I’m inclined to cut Michael Stevens, the director of this documentary, some slack for the problematic aspects of his film, which we’ll get to in a minute. That’s because Herblock was one of the heroes of my youth. He was not the only opponent of Joe McCarthy (as the film somewhat implies), but he was possibly the bravest of them, needling, needling, needling this wretched man, when many simply chose to remain silent. He was an old-fashioned liberal out of Chicago, not so much an ideologue as a guy with an acute sense of fair play, which McCarthy offended with virtually every breath he drew. His style was a true extension of the man, clear and brisk, not a lot of hard-breathing in it. Couldn’t afford it, in that for decades he was obliged to furnish five cartoons a week to the Post, which gave his work a pleasing, tossed-off quality. We had the sense that good instinct was always harnessed to a sure, quick hand, applied to all the blowhards in the District of Columbia, of whom there is never a short supply. Withal, this documentary shows him to have been a modest and rather cheerful man, who every afternoon stalked the city room with a few sketched-out ideas, seeking opinions about what worked best from the other inky wretches toiling there.

He seems to have had a quiet confidence, not particularly eager to force his favorites on those he consulted, apparently hiding his hand about the ideas he favored. He was, dammit, a very likable guy. Which, curiously, presents some problems for director Stevens. He has recruited to his film what seems to be every important political pontificator of Herblock’s era and with just one mild exception, they have nothing but good to say about him. Less would perhaps have been more in this realm. I hate to say it, but I’d like to have seen a few right-wing crazies attempt to puncture the man’s saintliness — not that I think they would have succeeded in any significant way.

Stevens is, however, working under quite a large handicap. Herbert Block died more than a dozen years ago, leaving behind very little significant footage. An actor impersonates him in much of the film — very successfully it seems to me. You could not have made this documentary without that subterfuge, and we are given to understand that virtually everything he says in the film is drawn directly from his own writings, all of which seem to me invaluable and as apt as they were so many decades ago.

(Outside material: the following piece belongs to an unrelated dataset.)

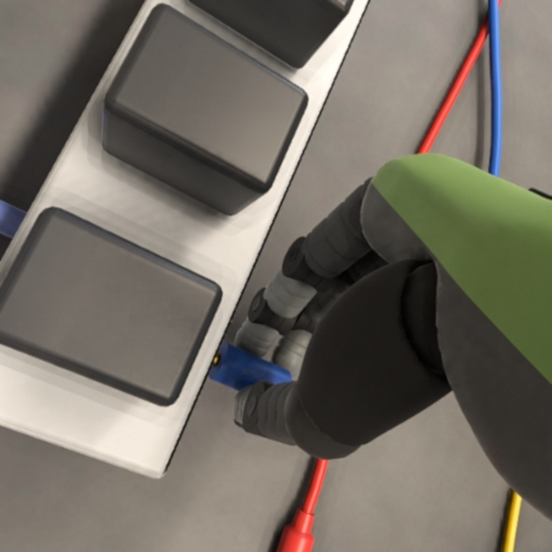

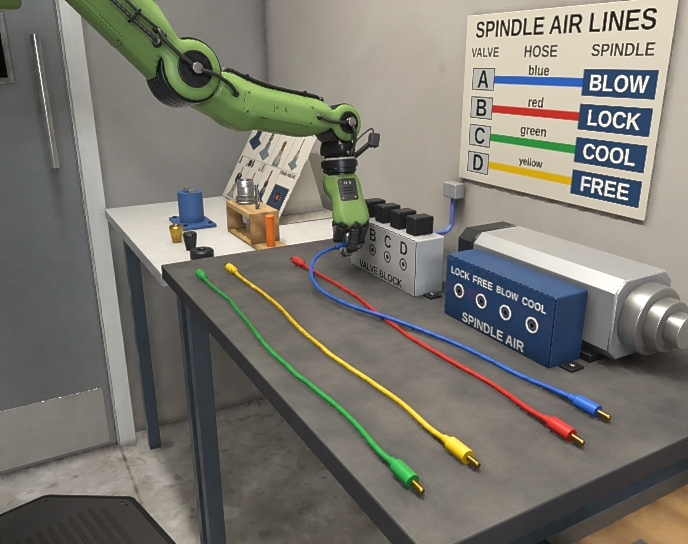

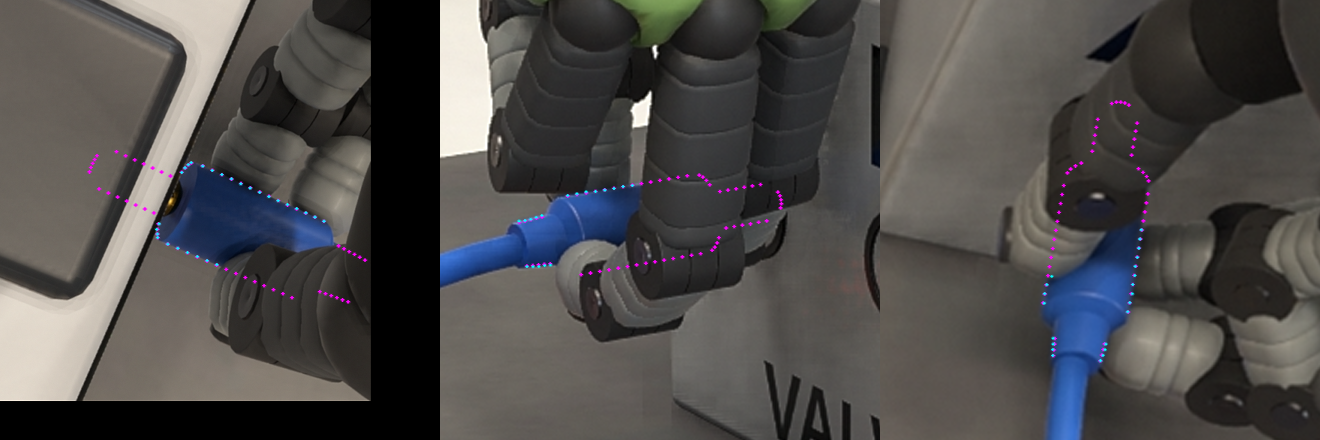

There is one thing that the movie mentions, more or less in passing, at its end. Block died an incredibly rich man. He left an estate north of $60 million. Yes, you heard that right — $60 million at least. It seems that fairly early in his career, Block was one of a number of Post stars who were offered shares of its then-minimally valuable stock. He said “sure,” but since he had no need of the dough (remember, this is a guy who didn’t have a car — though he did have a boat and a long-standing lady friend), he just let it pile up and as the Post prospered so did he. In some way that seems to be the most astonishing thing about him: Herblock was more of a plutocrat than many of the plutocrats he skewered. It appears that he always had in mind establishing some sort of foundation with his legacy, something that encouraged journalism of the kind he had practiced. This was done. And there was not an empty seat at his memorial service at the National Cathedral.

There were, however, plenty of them at the showing I attended the day “Herblock” opened in Los Angeles. I was the only customer in a theater that could have held two or three hundred more. It’s not a great film, by any means, but it is a valuable one, in that it makes you reflect on the virtues of telling truth to power and not letting that increasingly rare ability go to your head. I don’t suppose this movie will be readily available for very long. You had better seek it out as soon as you can.